We are glad to announce the first public release of pmcma (Post Memory
Corruption Memory Analyzer), a tool first presented at Blackhat US
earlier this year. More information at http://www.pmcma.org/ .


--[ Synopsis:

  Pmcma aims at automating exploitation of invalid memory writes (being
  them the consequences of an overflow in a writable section, of a
  missing format string, integer overflow, variable misuse, or any
  other type of memory corruption).

  This is typically usefull in determining if a given bug is a security
  vulnerability (if it is exploitable at all, and with which
  reliability).


--[ What is it ?

  Pmcma is a tool aimed at determining if a given software bug
  is an exploitable vulnerability by automatically writting an
  exploit for it.

  Like every powerful tool made by human beings, it is double
  edged : it can be used for good or evil.


--[ How does it work ?

  In a nutshell, pmcma is a ptrace based debugger, currently working on
  GNU/Linux x86 and x86_64 Intel cpus. The core innovation resides in
  the mk_fork() technique. Pmcma typically attaches to a given process,
  and waits until a segmentation fault occurs. It then injects a small
  shellcode inside this process to force it to fork a great number of
  times. In each of the offspring processes created (which are exact
  replicates of the original one in terms of mapping as well as state of
  its variables), it attempts to overwrite a different memory location
  with a canari value (such as 0xf1f2f3f4, which is typically a pointer
  to kernel land, and therefore not executable from userland), clears
  signals (effectively ignoring the segfault), and continues execution.
  If one of those processes happens to segfault again while trying to
  execute an address corresponding to the canari value, then we have
  found a function pointer.


--[ Is this tool for me ?

  Pmcma has a wide range of applications, depending on your use
  of computer software.

  As an advanced user, you may experience software bugs in the form
  of crashes you are able to repeat and would like to report those
  bugs to software maintainers. Very often, sadly, they will not
  take your bug request very seriously untill you prove them it may
  have serious security implications.

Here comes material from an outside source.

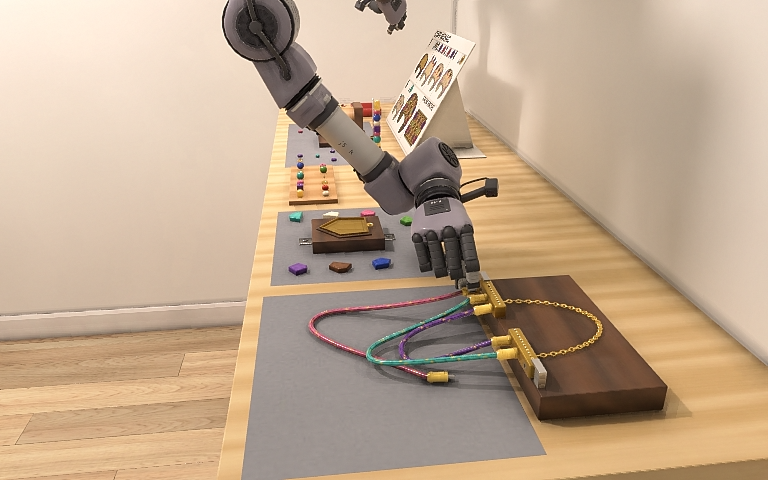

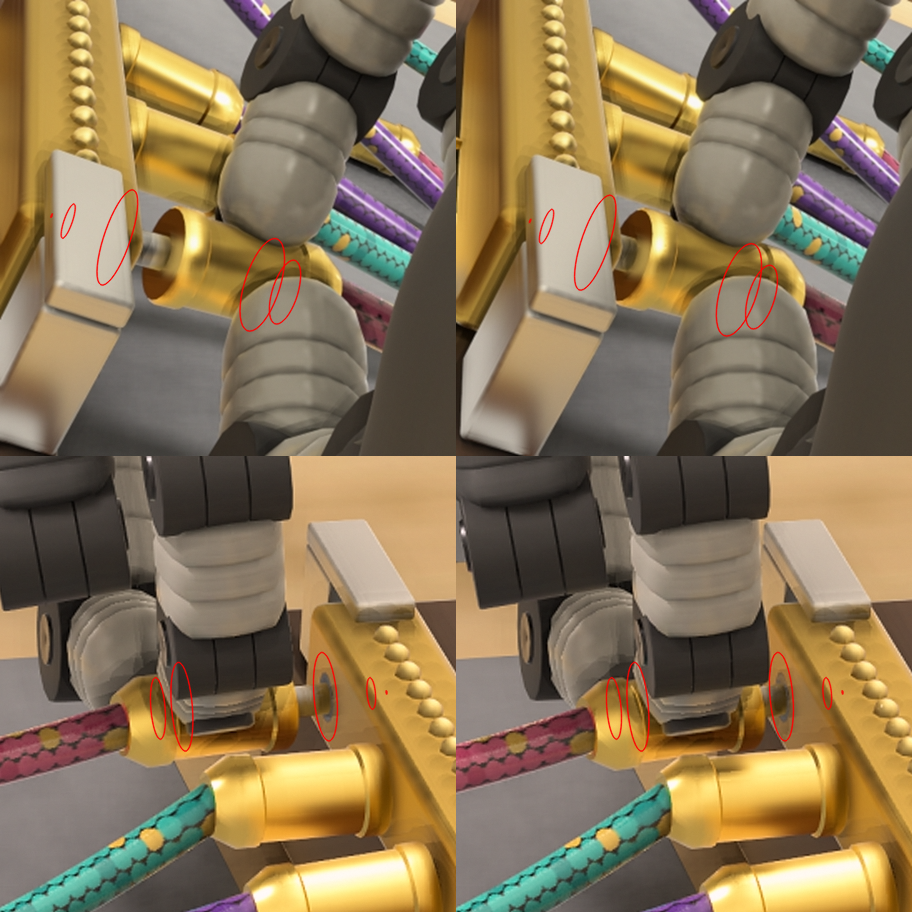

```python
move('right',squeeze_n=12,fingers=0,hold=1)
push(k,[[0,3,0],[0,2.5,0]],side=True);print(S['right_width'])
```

In this case, attaching a
  pmcma output to your bug report may convince them to fix the bug
  (or not, if pmcma rules it out as non exploitable ;)

  As a system administrator, you may find Proof of Concepts or even
  proper exploits disclosed in public places such as security mailing
  lists or security websites and wonder if your own systems would be
  affected by simple modifications of those public codes (that usually
  never work "as is" anywhere but on the computer of their author ;)

  As a software developper or maintainer, you may experience or be
  reported segmentation faults in your software. Pmcma helps you
  determine what is happening at assembly level and determine which
  bugs are in fact vulnerabilities and should be fixed first.

  As a computer security enthousiat, you may want to learn more about
  software exploitation and experiment. Way to go !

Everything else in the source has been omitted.